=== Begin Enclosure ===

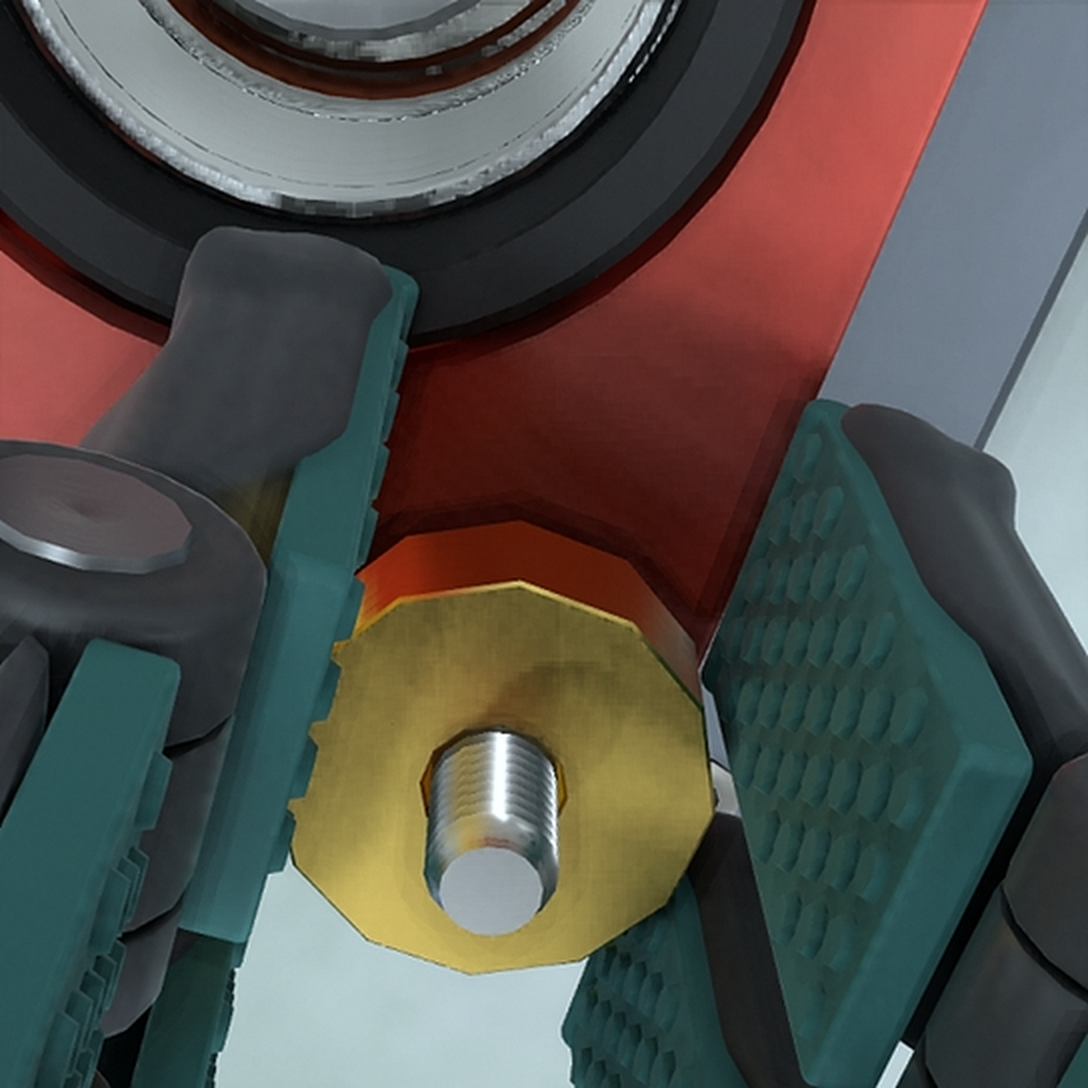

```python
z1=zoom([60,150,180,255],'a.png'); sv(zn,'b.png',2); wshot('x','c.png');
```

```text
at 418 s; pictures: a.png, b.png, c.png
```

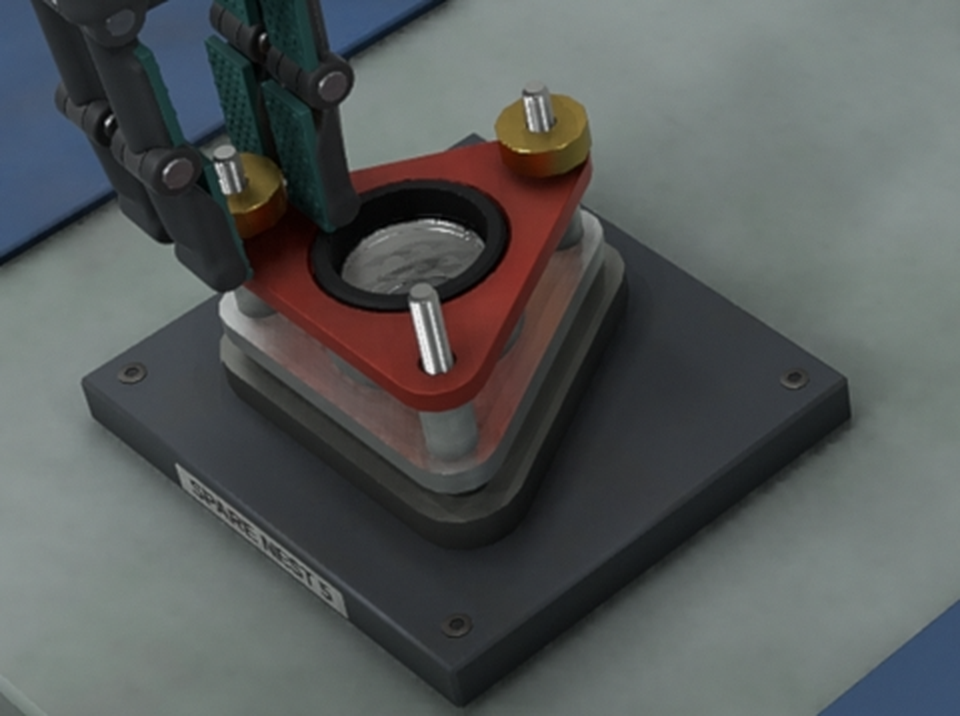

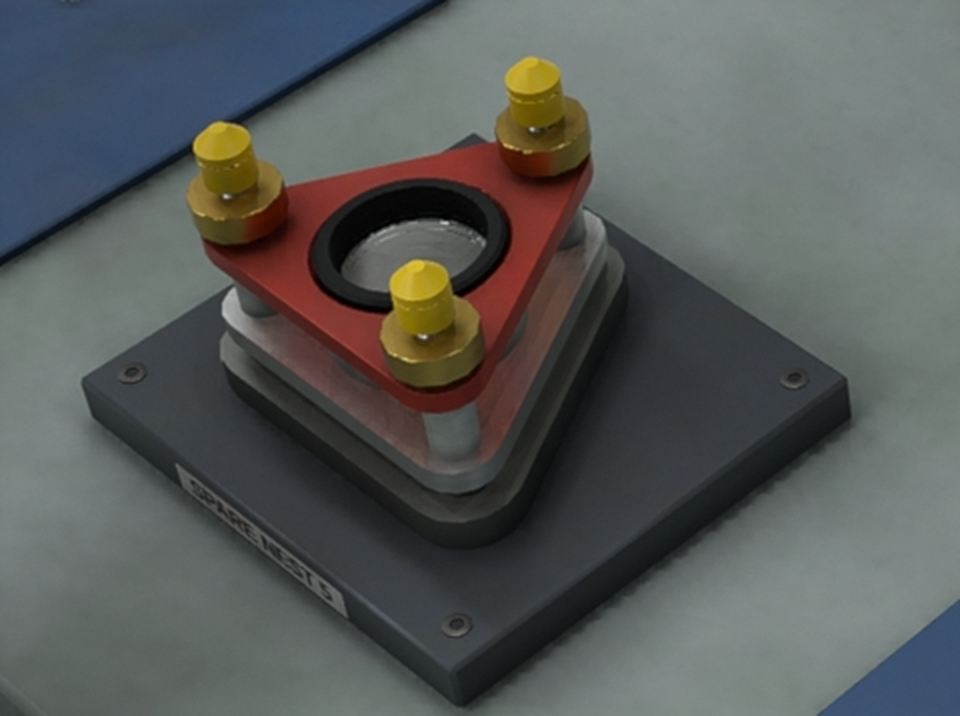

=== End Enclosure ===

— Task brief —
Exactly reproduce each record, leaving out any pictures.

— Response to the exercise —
```python
z1=zoom([60,150,180,255],'a.png'); sv(zn,'b.png',2); wshot('x','c.png');
```

```text
at 418 s; pictures: a.png, b.png, c.png
```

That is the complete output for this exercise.